Девушка сделала попытку двинуться дальше, но черная цапля цепко держала ее за руку.
– Страсть. Поверьте, мисс Тилби, страсть! Она может заставить человека потерять на время человеческий облик.
– И даже безвозвратно, – Тилби намекала на внешность генуэзца, но он, будучи возбужден ее присутствием, не обратил внимания на ее слова. Она ему определенно нравилась. Его костлявая рука еще сильнее сдавила нежное женское предплечье.
– Мне больно!
– Нет, это мне больно, я не могу понять, почему вы ко мне так относитесь.
Девушке все же удалось высвободиться.
– Как вам сказать…
– Нет, уж вы скажите, – Фабрицио отступил на полшага, как бы драпируясь в напускную мрачность, – лучше узнать все сразу и до конца, чем пребывать в мучительном неведении.
Девушка тихонько прыснула в кулачок, но тут же сделалась серьезной.
– Ну, знаете, мистер Фабрицио, я не люблю говорить такие вещи мужчинам. Но вы мне…
– Ну, ну, смелее!
– Неинтересны.
– Да? – Фабрицио передернуло, он почему-то ждал какого-то другого ответа.
– Да.
– И вы уверены в этом?
– Безусловно.
– А вот тут вы ошибаетесь, – злорадно сказал он.
– Не думаю.
– Я интересен не только для вас, но даже для вашей неприступной госпожи.
Тилби весело рассмеялась.
– Ну чем вы можете быть интересны для мисс Элен?!
Глаза Фабрицио горели от злости и возбуждения.
– Если бы мисс Элен знала, что я могу ей сообщить, она бы сама меня разыскала, чтобы расспросить обо всем поподробнее.
Тилби уже хотела было уйти, но остановилась, она и верила этому сладострастному и самодовольному пауку, и не верила. Было что-то в его словах, что заставило ее внутренне дрогнуть – а вдруг?!

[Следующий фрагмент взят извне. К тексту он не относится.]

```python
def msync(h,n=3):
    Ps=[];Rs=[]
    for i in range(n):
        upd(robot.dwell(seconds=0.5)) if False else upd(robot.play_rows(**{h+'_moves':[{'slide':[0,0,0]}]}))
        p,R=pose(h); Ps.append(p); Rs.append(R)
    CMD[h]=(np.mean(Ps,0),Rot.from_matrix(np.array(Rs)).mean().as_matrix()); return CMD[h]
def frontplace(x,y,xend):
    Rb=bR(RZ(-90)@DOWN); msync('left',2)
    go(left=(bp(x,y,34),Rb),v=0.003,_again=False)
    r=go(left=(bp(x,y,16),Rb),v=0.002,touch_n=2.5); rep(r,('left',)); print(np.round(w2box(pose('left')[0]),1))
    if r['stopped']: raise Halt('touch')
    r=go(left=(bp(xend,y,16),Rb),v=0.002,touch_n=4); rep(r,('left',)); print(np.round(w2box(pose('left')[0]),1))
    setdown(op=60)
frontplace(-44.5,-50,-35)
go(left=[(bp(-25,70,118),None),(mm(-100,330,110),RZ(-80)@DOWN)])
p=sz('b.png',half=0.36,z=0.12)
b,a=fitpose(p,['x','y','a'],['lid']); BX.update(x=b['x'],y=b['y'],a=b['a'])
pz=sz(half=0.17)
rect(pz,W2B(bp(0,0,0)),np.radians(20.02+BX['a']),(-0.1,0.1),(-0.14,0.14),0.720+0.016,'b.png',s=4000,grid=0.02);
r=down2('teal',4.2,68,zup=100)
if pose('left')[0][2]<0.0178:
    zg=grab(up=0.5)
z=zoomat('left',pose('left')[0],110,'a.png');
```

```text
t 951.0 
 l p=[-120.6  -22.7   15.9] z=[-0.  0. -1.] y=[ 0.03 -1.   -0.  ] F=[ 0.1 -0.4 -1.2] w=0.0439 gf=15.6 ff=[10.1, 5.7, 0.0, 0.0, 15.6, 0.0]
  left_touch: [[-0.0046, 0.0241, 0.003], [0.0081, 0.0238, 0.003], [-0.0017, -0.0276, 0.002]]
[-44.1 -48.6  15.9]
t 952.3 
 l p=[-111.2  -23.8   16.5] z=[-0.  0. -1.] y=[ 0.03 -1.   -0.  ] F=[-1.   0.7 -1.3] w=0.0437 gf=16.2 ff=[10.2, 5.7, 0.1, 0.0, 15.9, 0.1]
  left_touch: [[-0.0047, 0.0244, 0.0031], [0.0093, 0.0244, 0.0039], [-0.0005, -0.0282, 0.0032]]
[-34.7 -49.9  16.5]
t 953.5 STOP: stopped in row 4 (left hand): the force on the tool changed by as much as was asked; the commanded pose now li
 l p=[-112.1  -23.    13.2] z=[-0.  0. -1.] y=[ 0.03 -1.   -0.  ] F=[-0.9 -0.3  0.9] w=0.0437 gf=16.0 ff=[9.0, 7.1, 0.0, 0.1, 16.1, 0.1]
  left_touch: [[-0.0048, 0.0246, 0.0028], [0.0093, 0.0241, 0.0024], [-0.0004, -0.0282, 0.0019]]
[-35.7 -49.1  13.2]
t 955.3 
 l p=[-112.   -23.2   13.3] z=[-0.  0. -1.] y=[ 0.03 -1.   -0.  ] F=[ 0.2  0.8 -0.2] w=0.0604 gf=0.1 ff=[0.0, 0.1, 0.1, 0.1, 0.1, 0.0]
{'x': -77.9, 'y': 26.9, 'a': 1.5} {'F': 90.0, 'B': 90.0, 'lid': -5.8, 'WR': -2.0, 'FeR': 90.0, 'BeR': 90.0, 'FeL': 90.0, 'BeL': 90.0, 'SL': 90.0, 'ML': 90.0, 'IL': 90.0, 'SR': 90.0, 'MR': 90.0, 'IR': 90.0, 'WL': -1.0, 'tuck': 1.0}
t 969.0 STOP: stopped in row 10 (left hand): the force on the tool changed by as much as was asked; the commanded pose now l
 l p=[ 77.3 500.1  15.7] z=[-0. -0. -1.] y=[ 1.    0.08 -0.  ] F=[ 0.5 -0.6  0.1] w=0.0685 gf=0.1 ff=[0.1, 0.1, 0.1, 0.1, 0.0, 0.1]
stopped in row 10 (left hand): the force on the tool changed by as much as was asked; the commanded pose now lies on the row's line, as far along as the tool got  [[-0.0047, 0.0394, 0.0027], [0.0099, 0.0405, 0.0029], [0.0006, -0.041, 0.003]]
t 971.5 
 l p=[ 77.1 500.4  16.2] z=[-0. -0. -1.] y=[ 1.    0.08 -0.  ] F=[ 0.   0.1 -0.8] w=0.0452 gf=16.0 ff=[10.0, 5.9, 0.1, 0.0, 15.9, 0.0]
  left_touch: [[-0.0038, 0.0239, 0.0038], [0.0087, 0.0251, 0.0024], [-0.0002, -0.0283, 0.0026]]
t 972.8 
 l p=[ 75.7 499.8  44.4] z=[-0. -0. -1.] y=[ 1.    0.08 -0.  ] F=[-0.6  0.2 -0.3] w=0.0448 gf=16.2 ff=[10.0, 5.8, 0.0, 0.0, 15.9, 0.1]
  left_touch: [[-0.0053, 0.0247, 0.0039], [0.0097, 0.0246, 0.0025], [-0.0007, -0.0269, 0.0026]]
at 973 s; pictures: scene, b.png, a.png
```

– Небось ерунда какая-нибудь, мелочь, которая и упоминания не стоит.
– Мелочь? Мелочь?! – громогласно и насмешливо спросил Фабрицио, но тут же, оглянувшись, стал говорить намного тише. – Послушайте, Тилби, вы всецело преданы вашей госпоже?
– Вы оскорбляете меня своим вопросом.
– Глупости, если бы меня спросили о подобном, я бы попытался выяснить, что подразумевается под этими словами. Но здесь другое.
– Что? – стараясь говорить равнодушно, спросила камеристка. – Мне наконец надо идти.
– Скажи своей госпоже, если у нее найдется тысяча песо или какая-нибудь вещица приблизительно в такую цену, я могу организовать ее встречу с одним молодым человеком, который прибыл в Мохнатую Глотку, чтобы специально с ней увидеться.
После этого Фабрицио резко развернулся и пошел в глубь сада.
Тилби посмотрела вслед этой странной фигуре и побежала обратно к дому.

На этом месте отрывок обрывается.